Myostatin is a protein growth factor that regulates muscle growth. It is present in all mammals, but in some particular cattle breeds the regulator is ‘switched off’, or deleted, so muscle can continue to develop unchecked. Not all breeds demonstrate the same variant of the gene and there is also an interaction with other genes that is not the same in all breeds. This complicates the way in which the deletion is expressed, so that not all cattle carrying it are visibly muscled.
All South Devon bulls being registered as pedigree must be DNA tested for myostatin status, which is proving essential to assess the likely mating outcome of a particular sire and dam. The status is reported as: ‘0’ – no myostatin deletion; ‘1’ – one copy inherited from either sire or dam; or ‘2’ – two copies, one inherited from sire and one from dam.
Currently in the UK, Igenity test for nine different myostatin variants. Six of these variants are so-called disruptive, and three are so-called mis-sense. The most common variant in the South Devon is the disruptive ‘nt821’; and also present in some South Devons is the mis-sense ‘F94L’ variant.

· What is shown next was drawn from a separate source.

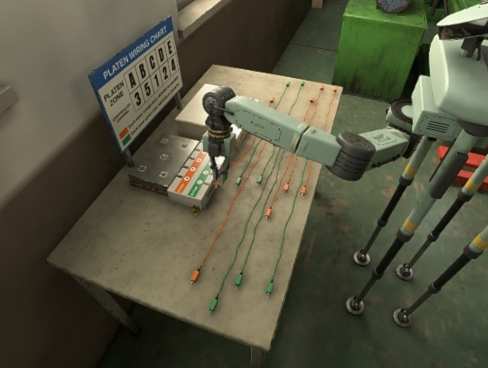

Results of a study into the effects of the ‘nt821’ variant by the Roslin Institute (2006) reported little difference in calving score and growth in ‘0’ and ‘1’ status animals. But in animals with two copies of the ‘nt821’ variant, the study showed an increase in birth weight of about 2 kg linked to an association with calving difficulty. In terms of growth animals with two copies of the gene showed a slowdown as they grew older, so that by 36 weeks their weight was about 30 kg lighter than the ‘0’s and ‘1’s. As regards carcase traits, myostatin deletion was associated with an increase in hot carcase weight and conformation score, and a reduction in fat score and taste.

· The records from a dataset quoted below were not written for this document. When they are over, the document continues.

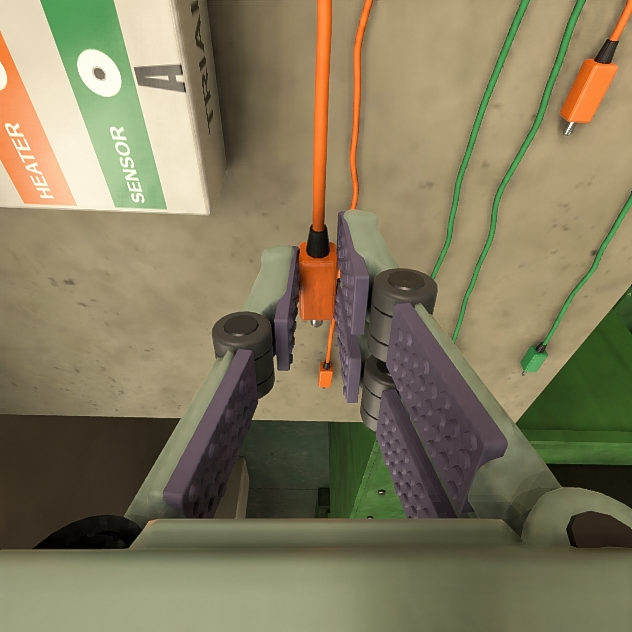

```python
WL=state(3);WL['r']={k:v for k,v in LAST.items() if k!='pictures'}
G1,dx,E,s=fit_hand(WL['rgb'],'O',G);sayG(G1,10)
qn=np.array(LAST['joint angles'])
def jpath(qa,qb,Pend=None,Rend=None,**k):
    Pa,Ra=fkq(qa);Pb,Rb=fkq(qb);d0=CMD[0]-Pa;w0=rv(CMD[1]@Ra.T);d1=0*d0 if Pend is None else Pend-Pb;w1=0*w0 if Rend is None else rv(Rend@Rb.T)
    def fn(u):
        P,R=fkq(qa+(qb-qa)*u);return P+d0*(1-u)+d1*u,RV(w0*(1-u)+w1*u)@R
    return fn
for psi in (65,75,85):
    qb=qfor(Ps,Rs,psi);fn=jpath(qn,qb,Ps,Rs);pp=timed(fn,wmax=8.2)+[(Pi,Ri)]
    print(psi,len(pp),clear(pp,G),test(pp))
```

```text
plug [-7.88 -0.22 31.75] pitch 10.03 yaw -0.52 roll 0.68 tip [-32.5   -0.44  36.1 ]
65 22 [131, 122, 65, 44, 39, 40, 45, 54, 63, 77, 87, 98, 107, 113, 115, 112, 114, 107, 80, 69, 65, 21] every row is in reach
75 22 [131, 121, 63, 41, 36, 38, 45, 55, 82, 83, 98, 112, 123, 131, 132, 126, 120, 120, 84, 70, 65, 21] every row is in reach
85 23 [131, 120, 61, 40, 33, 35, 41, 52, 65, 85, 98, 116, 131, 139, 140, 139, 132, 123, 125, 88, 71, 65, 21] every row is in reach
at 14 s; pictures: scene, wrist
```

Another study conducted by the University of Adelaide (2008) on the influence of the ‘F94L’ variant reported a 19% increase in carcase prime cuts, an overall 7% increase in beef yield, more tenderness, 20% less intramuscular fat, and 30% less external fat cover. It is significant that the ‘F94L’ variant is not associated with higher birth weights, and research shows that muscle growth happens following birth, not during gestation.